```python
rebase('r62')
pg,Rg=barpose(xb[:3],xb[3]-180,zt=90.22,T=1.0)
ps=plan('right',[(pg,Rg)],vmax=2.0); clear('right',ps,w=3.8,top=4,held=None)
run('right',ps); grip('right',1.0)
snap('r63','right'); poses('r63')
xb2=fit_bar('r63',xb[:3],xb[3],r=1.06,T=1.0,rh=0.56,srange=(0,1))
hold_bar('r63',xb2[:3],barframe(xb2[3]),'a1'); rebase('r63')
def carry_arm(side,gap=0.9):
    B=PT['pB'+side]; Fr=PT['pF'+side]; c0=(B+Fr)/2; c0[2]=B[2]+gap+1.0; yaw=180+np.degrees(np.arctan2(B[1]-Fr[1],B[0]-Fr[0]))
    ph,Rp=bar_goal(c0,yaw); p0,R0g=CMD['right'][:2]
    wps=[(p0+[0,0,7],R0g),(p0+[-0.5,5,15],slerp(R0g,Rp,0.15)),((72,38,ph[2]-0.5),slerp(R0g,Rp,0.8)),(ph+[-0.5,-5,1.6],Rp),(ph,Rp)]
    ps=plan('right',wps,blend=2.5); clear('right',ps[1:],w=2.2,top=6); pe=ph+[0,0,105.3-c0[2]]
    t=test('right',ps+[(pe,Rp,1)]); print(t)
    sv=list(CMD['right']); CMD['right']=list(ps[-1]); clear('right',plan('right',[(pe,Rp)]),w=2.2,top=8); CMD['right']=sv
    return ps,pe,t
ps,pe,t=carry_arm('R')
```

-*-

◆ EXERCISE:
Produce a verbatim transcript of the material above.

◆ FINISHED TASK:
```python
rebase('r62')
pg,Rg=barpose(xb[:3],xb[3]-180,zt=90.22,T=1.0)
ps=plan('right',[(pg,Rg)],vmax=2.0); clear('right',ps,w=3.8,top=4,held=None)
run('right',ps); grip('right',1.0)
snap('r63','right'); poses('r63')
xb2=fit_bar('r63',xb[:3],xb[3],r=1.06,T=1.0,rh=0.56,srange=(0,1))
hold_bar('r63',xb2[:3],barframe(xb2[3]),'a1'); rebase('r63')
def carry_arm(side,gap=0.9):
    B=PT['pB'+side]; Fr=PT['pF'+side]; c0=(B+Fr)/2; c0[2]=B[2]+gap+1.0; yaw=180+np.degrees(np.arctan2(B[1]-Fr[1],B[0]-Fr[0]))
    ph,Rp=bar_goal(c0,yaw); p0,R0g=CMD['right'][:2]
    wps=[(p0+[0,0,7],R0g),(p0+[-0.5,5,15],slerp(R0g,Rp,0.15)),((72,38,ph[2]-0.5),slerp(R0g,Rp,0.8)),(ph+[-0.5,-5,1.6],Rp),(ph,Rp)]
    ps=plan('right',wps,blend=2.5); clear('right',ps[1:],w=2.2,top=6); pe=ph+[0,0,105.3-c0[2]]
    t=test('right',ps+[(pe,Rp,1)]); print(t)
    sv=list(CMD['right']); CMD['right']=list(ps[-1]); clear('right',plan('right',[(pe,Rp)]),w=2.2,top=8); CMD['right']=sv
    return ps,pe,t
ps,pe,t=carry_arm('R')
```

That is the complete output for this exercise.